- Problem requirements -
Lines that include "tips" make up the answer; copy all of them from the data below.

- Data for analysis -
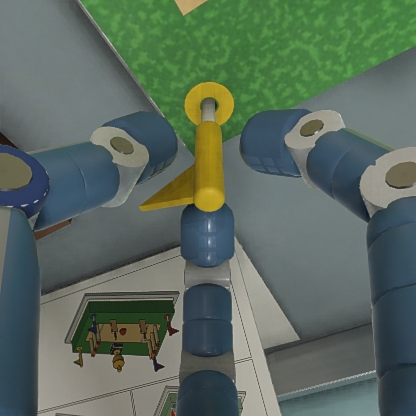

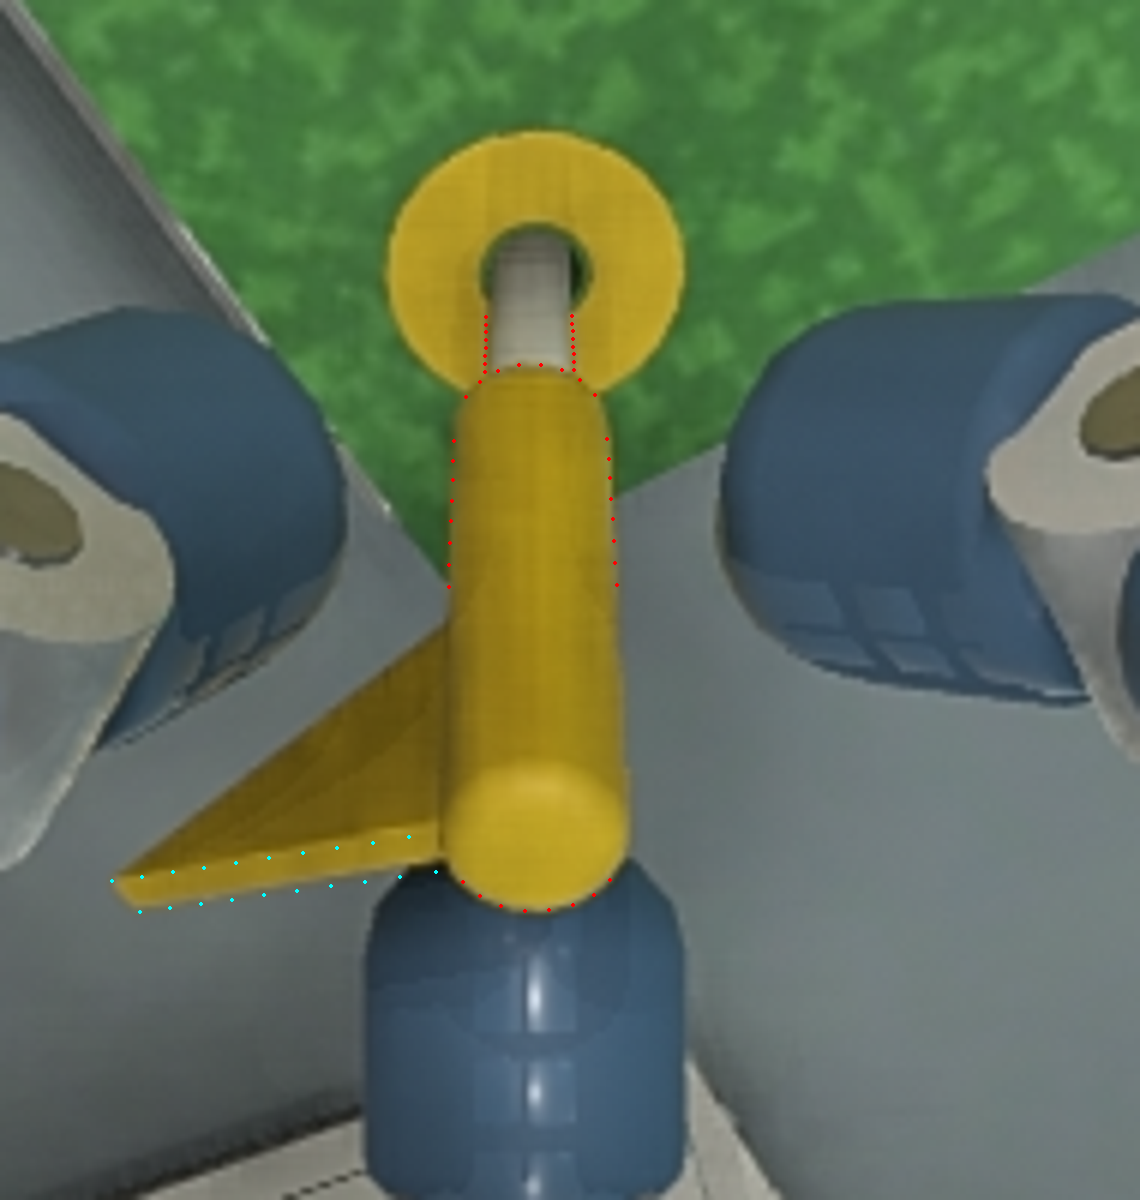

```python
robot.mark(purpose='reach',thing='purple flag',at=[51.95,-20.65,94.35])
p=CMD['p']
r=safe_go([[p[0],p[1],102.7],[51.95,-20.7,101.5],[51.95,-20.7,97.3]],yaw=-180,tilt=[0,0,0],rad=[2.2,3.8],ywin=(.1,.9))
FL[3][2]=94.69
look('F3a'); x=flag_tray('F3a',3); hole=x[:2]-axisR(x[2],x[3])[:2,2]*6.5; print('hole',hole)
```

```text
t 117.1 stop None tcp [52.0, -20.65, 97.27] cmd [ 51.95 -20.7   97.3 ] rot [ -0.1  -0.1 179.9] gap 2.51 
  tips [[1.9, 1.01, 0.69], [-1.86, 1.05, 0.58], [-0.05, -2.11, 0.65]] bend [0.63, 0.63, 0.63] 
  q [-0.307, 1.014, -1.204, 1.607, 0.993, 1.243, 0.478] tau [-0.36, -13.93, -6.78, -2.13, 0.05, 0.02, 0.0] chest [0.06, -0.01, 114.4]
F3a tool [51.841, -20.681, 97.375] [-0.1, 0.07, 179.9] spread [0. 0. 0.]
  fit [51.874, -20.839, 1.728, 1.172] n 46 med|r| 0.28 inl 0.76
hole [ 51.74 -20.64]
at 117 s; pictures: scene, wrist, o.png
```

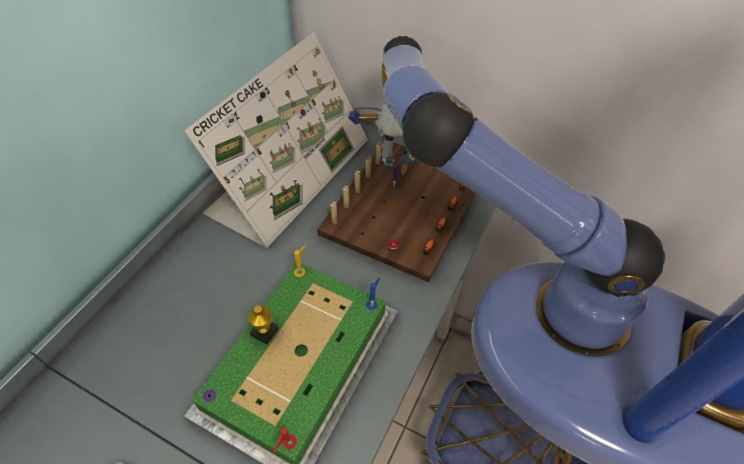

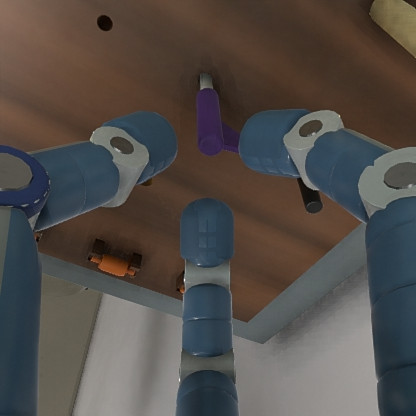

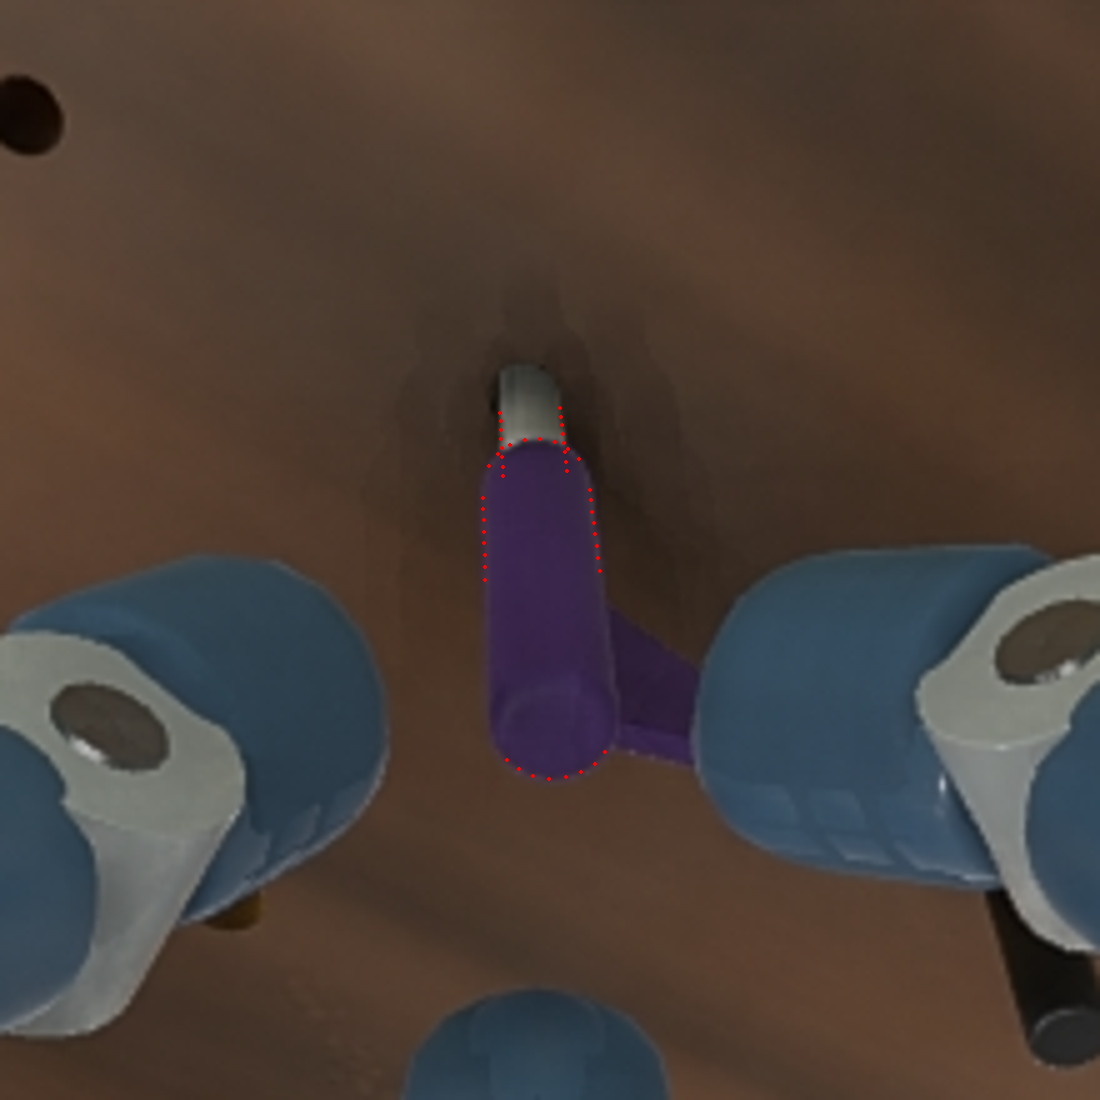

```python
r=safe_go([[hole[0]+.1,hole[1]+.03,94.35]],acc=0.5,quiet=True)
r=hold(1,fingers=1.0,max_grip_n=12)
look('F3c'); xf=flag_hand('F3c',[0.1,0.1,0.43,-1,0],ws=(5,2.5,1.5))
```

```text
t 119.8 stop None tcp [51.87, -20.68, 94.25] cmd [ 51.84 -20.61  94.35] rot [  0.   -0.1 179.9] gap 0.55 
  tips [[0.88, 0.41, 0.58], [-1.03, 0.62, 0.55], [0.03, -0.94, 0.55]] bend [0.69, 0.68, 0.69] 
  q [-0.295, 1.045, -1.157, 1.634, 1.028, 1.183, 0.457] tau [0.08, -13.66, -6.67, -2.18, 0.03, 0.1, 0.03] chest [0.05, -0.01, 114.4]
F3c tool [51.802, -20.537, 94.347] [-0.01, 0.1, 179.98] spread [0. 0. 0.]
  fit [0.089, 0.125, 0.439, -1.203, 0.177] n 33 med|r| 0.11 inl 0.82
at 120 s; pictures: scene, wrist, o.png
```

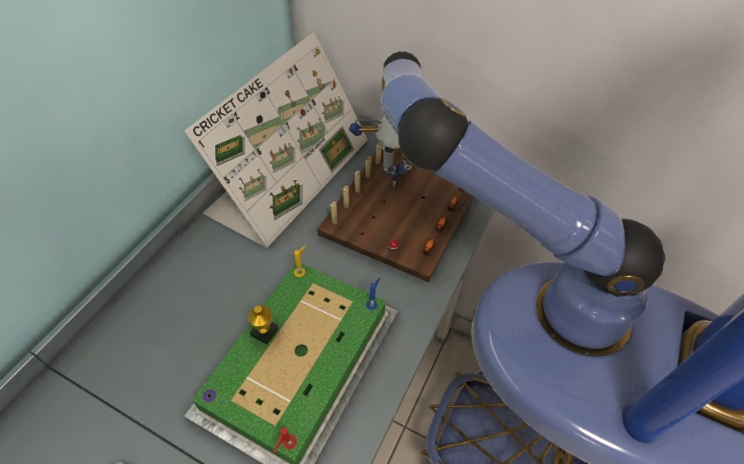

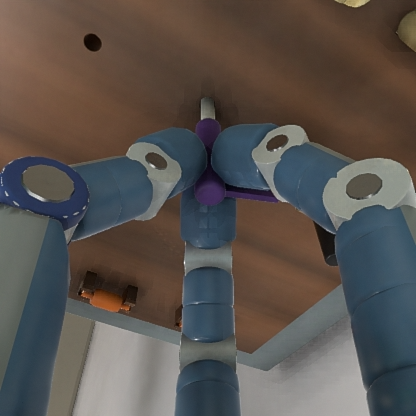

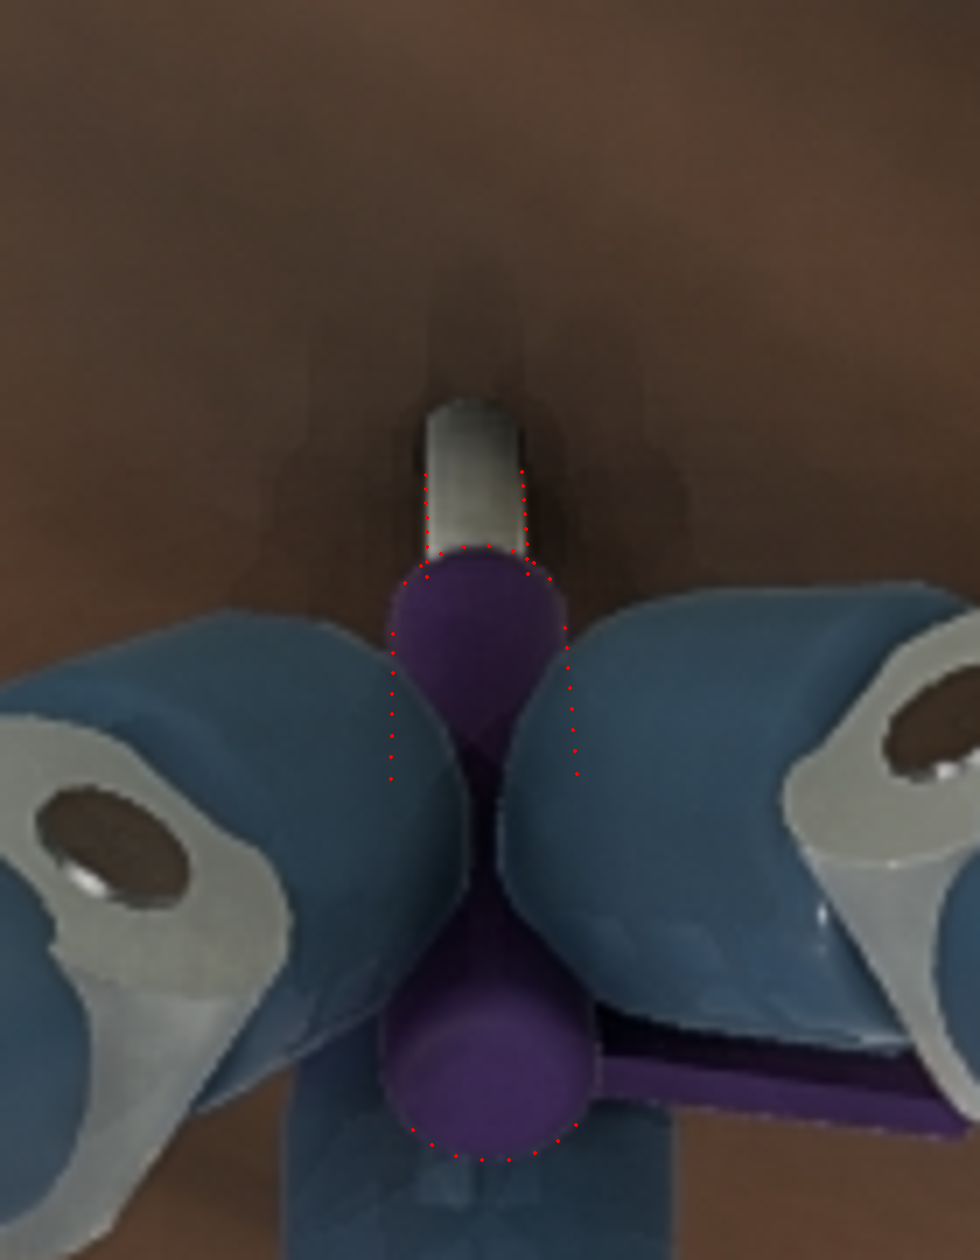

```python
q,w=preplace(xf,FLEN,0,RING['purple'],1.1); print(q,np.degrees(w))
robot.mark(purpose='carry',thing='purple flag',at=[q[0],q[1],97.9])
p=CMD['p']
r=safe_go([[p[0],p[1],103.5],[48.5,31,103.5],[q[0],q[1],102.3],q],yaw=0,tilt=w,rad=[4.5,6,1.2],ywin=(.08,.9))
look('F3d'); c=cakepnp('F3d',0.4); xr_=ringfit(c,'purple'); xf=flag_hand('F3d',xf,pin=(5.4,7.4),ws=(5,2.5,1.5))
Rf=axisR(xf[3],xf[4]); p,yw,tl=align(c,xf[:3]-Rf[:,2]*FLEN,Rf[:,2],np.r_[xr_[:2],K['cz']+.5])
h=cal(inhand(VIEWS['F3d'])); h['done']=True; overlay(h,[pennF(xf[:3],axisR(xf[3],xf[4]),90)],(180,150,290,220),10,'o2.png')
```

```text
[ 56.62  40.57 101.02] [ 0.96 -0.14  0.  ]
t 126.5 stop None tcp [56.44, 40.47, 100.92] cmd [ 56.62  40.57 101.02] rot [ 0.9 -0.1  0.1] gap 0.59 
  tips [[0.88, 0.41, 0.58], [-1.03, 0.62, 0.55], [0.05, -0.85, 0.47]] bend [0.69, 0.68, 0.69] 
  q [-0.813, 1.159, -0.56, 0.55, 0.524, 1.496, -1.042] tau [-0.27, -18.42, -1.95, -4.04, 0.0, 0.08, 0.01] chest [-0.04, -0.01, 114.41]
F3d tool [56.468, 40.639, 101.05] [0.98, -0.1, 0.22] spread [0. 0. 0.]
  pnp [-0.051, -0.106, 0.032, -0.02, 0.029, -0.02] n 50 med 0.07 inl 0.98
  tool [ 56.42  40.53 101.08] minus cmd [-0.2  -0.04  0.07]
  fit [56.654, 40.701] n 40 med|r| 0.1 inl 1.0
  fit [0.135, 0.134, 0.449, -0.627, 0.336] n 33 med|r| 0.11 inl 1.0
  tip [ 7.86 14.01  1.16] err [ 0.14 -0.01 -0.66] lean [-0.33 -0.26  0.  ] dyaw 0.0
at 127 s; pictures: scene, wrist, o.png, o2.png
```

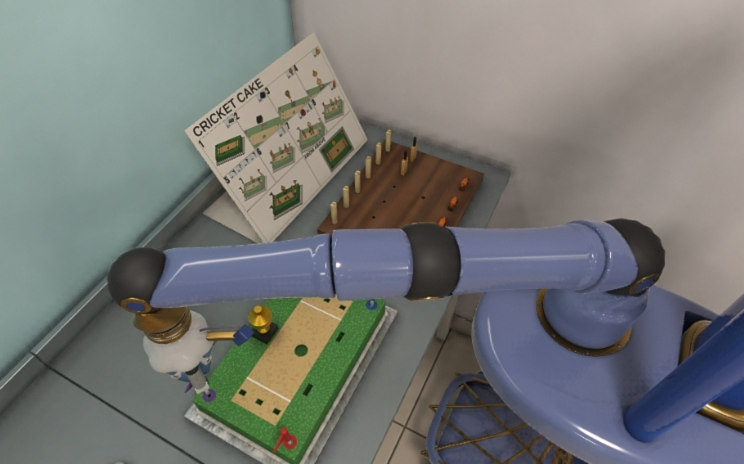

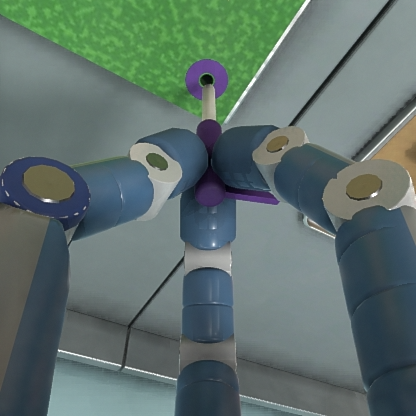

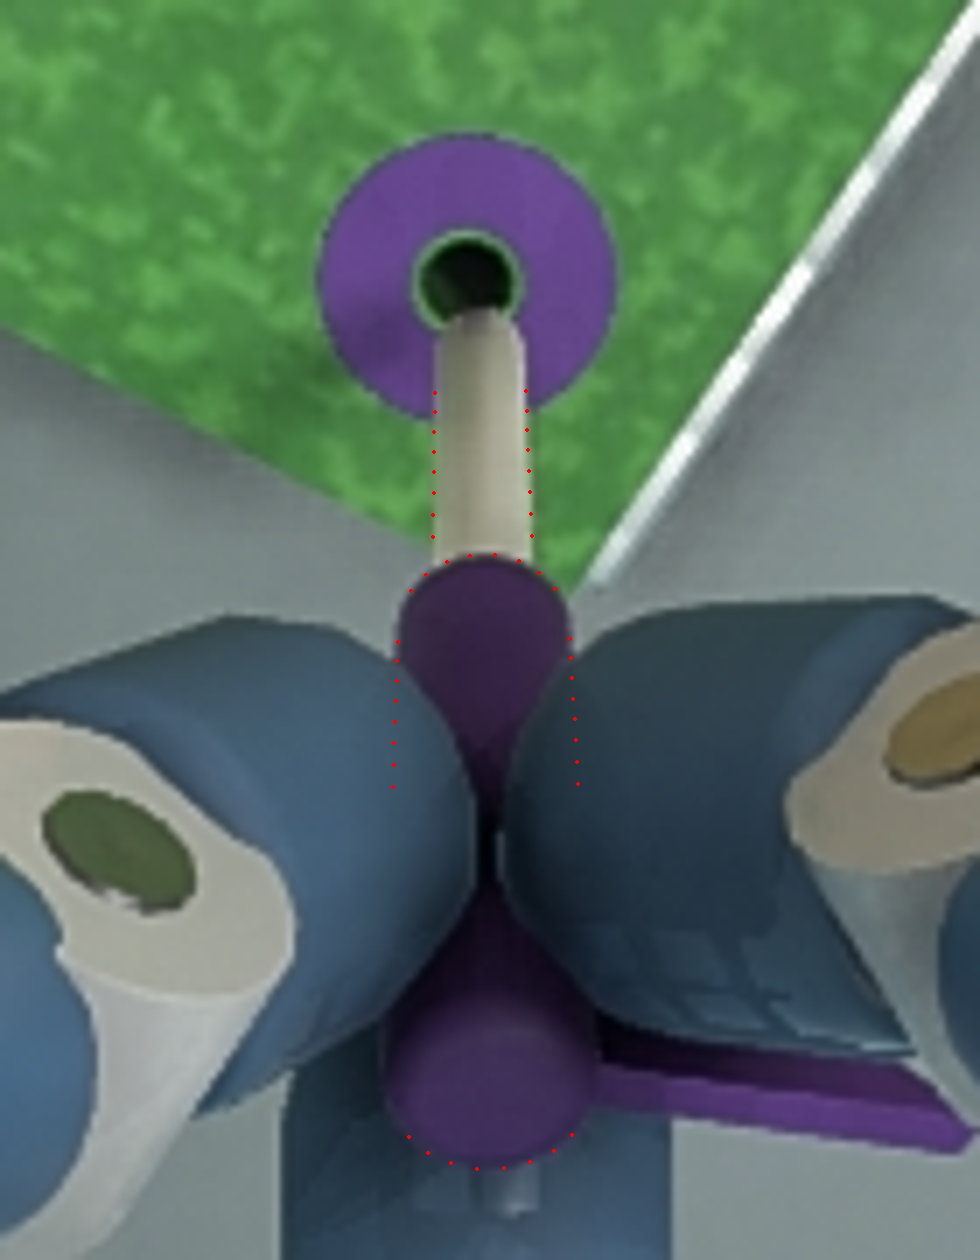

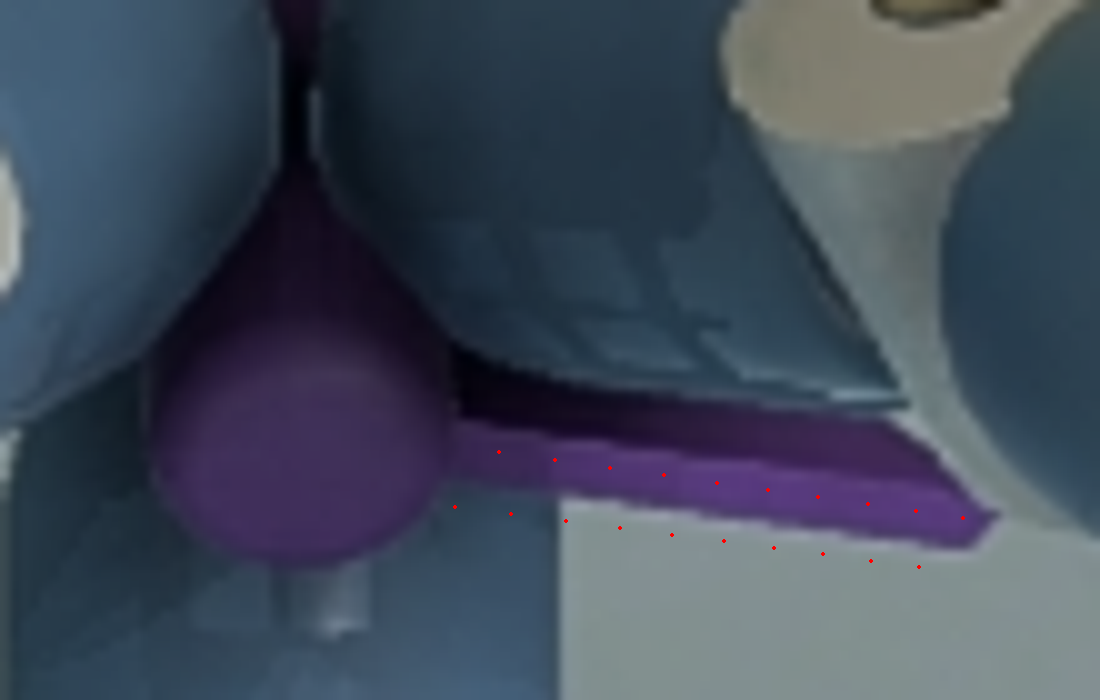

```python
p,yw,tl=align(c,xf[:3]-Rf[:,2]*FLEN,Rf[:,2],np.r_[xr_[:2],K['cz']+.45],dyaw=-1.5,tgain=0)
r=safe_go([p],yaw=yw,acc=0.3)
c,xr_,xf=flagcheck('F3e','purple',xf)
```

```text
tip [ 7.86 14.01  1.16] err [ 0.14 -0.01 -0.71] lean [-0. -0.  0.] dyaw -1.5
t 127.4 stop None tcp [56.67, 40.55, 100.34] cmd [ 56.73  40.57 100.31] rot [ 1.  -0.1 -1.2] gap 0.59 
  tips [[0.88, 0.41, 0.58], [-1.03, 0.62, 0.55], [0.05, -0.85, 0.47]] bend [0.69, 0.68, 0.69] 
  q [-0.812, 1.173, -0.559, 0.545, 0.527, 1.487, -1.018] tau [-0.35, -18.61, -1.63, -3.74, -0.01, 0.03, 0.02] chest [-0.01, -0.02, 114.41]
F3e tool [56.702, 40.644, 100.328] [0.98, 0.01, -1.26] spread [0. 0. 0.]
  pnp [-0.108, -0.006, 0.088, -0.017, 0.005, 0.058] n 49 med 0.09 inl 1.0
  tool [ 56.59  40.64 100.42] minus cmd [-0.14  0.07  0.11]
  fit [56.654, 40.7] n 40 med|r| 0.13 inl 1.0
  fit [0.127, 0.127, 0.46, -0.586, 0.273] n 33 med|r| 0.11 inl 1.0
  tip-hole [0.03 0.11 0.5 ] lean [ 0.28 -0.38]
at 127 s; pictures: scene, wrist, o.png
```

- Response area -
  tips [[1.9, 1.01, 0.69], [-1.86, 1.05, 0.58], [-0.05, -2.11, 0.65]] bend [0.63, 0.63, 0.63] 
  tips [[0.88, 0.41, 0.58], [-1.03, 0.62, 0.55], [0.03, -0.94, 0.55]] bend [0.69, 0.68, 0.69] 
  tips [[0.88, 0.41, 0.58], [-1.03, 0.62, 0.55], [0.05, -0.85, 0.47]] bend [0.69, 0.68, 0.69] 
  tips [[0.88, 0.41, 0.58], [-1.03, 0.62, 0.55], [0.05, -0.85, 0.47]] bend [0.69, 0.68, 0.69] 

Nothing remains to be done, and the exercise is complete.